Moxley v. Vernot, C-3-82-085.
Decision Date | 29 November 1982 |
Docket Number | No. C-3-82-085.,C-3-82-085. |
Parties | Bruce L. MOXLEY, Plaintiff, v. Edward VERNOT, etc., et al., Defendants. |
Court | U.S. District Court — Southern District of Ohio |
Herschel M. Sigall, Columbus, Ohio, for plaintiff.
Louis E. Gerber, Columbus, Ohio, for defendants.
DECISION AND ENTRY DISMISSING PLAINTIFF'S CLAIMS FOR RELIEF UNDER § 503 OF THE REHABILITATION ACT OF 1973 AND UNDER 42 U.S.C. § 1983 FOR ALLEGED VIOLATIONS OF THE REHABILITATION ACT OF 1973; DECISION AND ENTRY DISMISSING PLAINTIFF'S CLAIMS UNDER 42 U.S.C. § 1983 AGAINST DEFENDANT UNIVERSITY OF CALIFORNIA, IRVINE, FOR DISCRIMINATION ON THE BASIS OF RACE; DEFENDANTS' MOTION FOR SUMMARY JUDGMENT GRANTED WITH RESPECT TO PLAINTIFF'S CLAIM UNDER § 504 OF THE REHABILITATION ACT OF 1973; PLAINTIFF'S CLAIM UNDER § 1983 FOR RACIAL DISCRIMINATION AGAINST DEFENDANT VERNOT REMAINS FOR TRIAL
The captioned cause is an action for discrimination brought both under the Rehabilitation Act of 1973, 29 U.S.C. § 793 and § 794, and under 42 U.S.C. § 1983. Defendant University of California, Irvine, is a party to a contract with the United States Government, under which it conducts research in the area of toxic hazards research, at its Toxic Hazards Research Unit at Wright Patterson Air Force Base, in Dayton, Ohio. Plaintiff is employed as a Laboratory Assistant II at the Toxic Hazards Research Unit. He alleges that Defendants University of California, Irvine, and Edward Vernot, acting in his official capacity as Administrator of Laboratories for Defendant University of California, Irvine, discriminated against him because he is handicapped, and because of his race, by refusing to promote him to the position of Laboratory Assistant III.
Plaintiff alleges that he is entitled to relief under the following legal theories:
This case is presently before the Court on Defendants' motion for judgment on the pleadings, pursuant to Fed.R.Civ.P. 12(c), or in the alternative, motion for summary judgment, pursuant to Fed.R.Civ.P. 56. Defendants contend that: (1) there is no private right of action under § 503 or § 504 of the Rehabilitation Act of 1973, (2) because no rights are created for Plaintiff by the applicable sections of the Rehabilitation Act of 1973, Plaintiff does not have a valid claim under § 1983 for discrimination on the basis of his handicap, and (3) that Defendant University of California, Irvine, is not a "person" for purposes of liability under § 1983, because of the doctrine of sovereign immunity granted by the Eleventh Amendment. Defendants have not, however, moved the Court to dismiss the racial discrimination claim against Defendant Edward Vernot.

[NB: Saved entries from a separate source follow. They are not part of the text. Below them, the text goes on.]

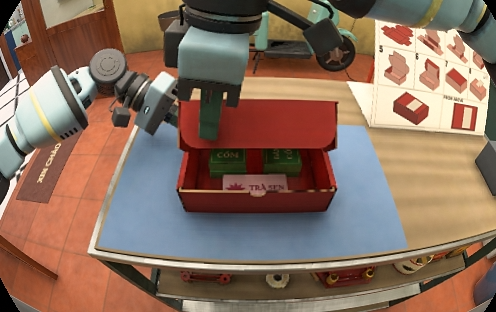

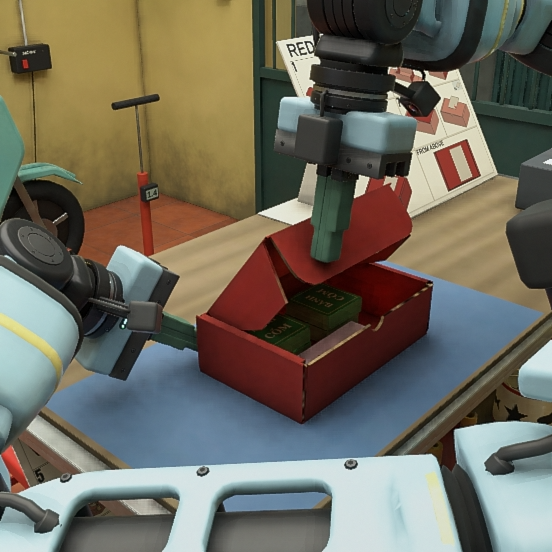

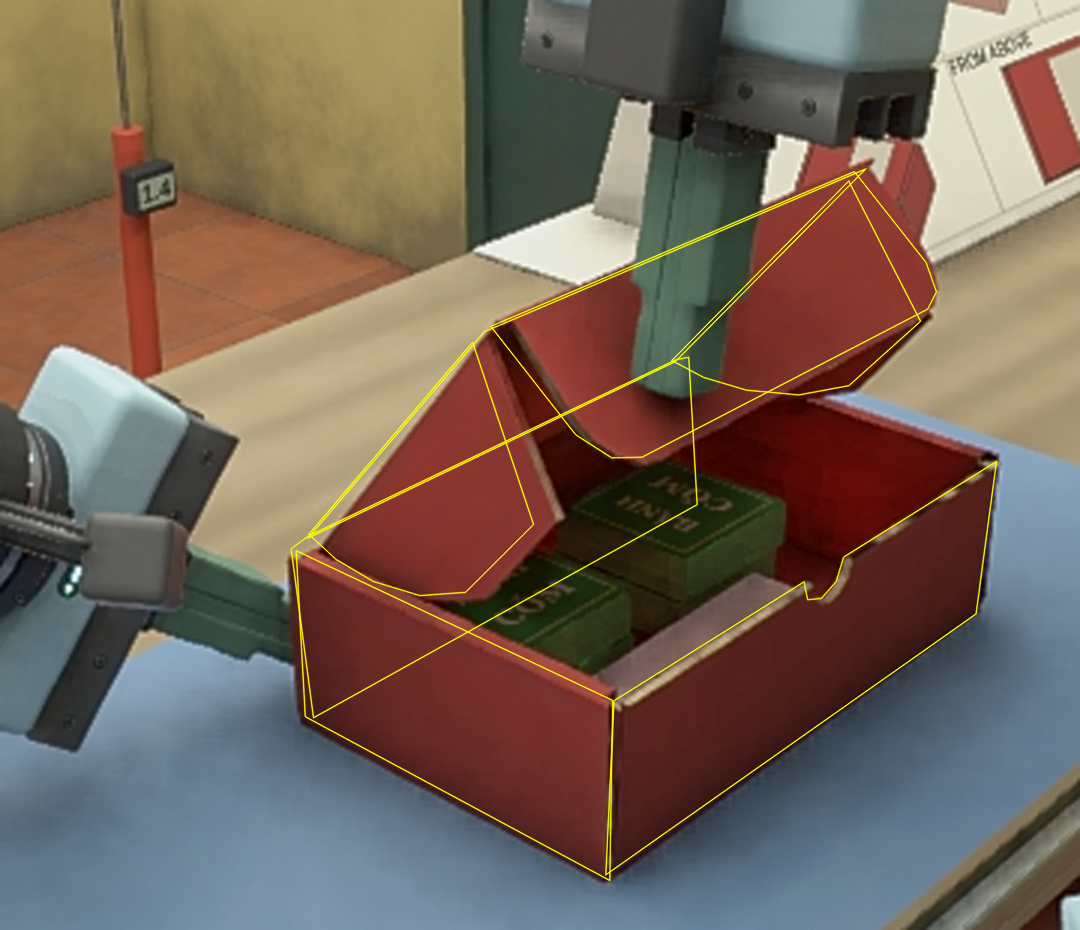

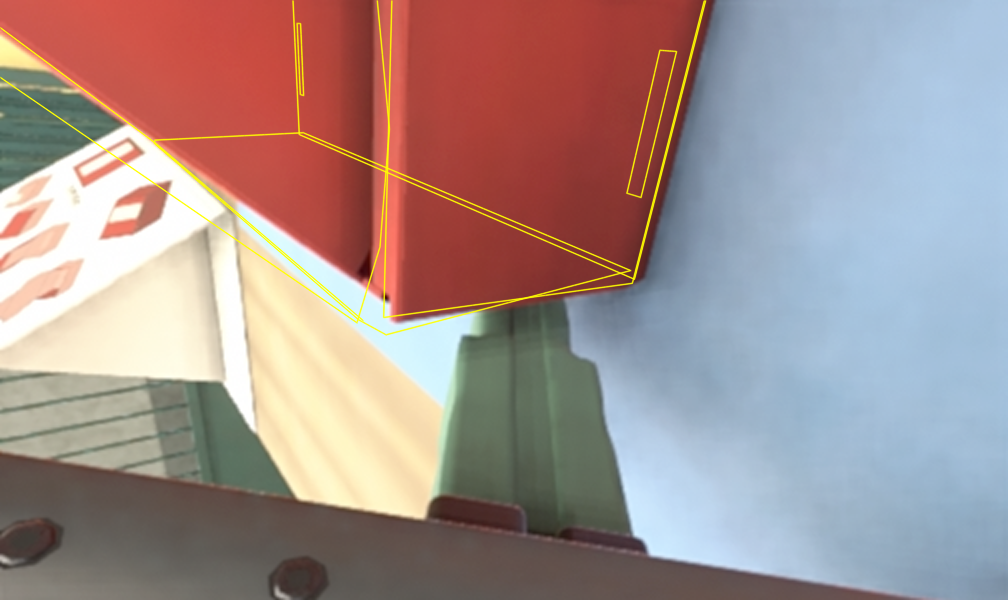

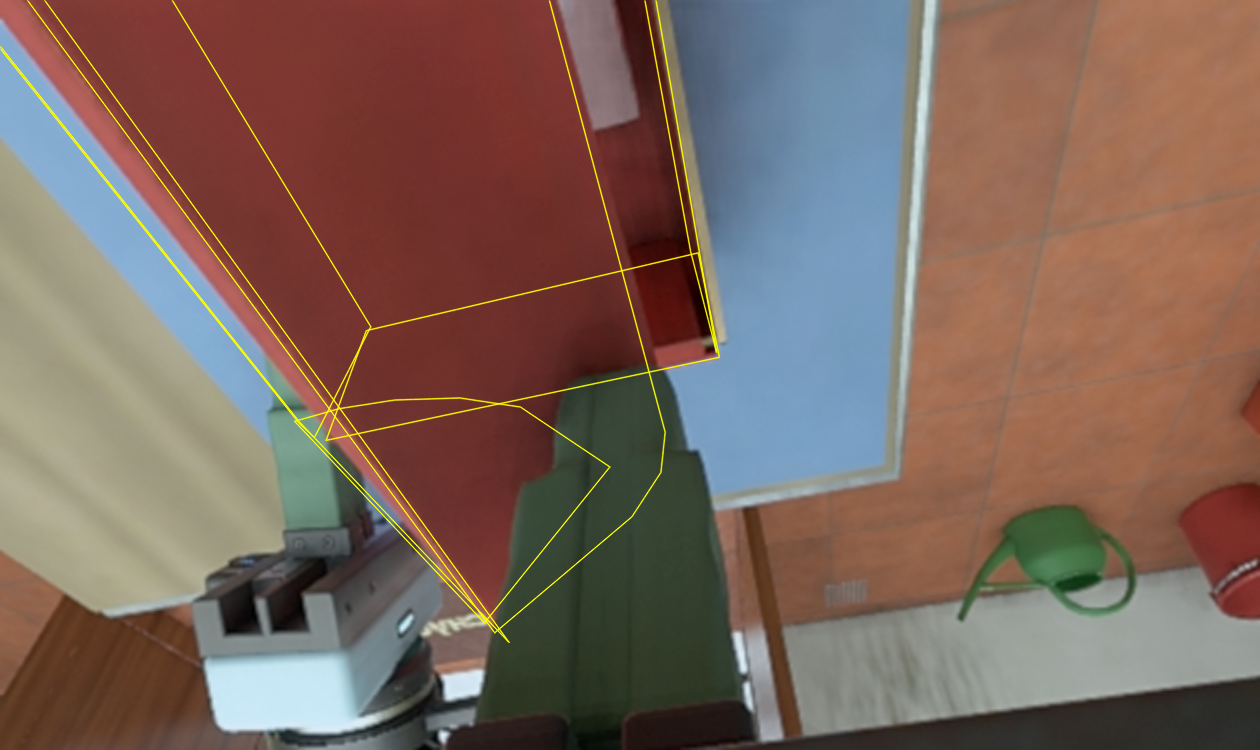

Defendants' motion for judgment on the pleadings under Rule 12(c) is essentially a challenge to the legal basis of the complaint. The Court believes that such a challenge is more appropriately viewed as a motion to dismiss for failure to state a claim upon which relief may be granted, under Fed.R.Civ.P. 12(b)(6). Amersbach v. City of Cleveland, 598 F.2d 1033 (6th Cir. 1979). A motion to dismiss for failure to state a claim upon which relief can be granted may be granted only if it appears beyond doubt that the Plaintiff can prove no set of facts in support of his claim which would entitle him to relief.1 See, Westlake v. Lucas, 537 F.2d 857 (6th Cir.1976).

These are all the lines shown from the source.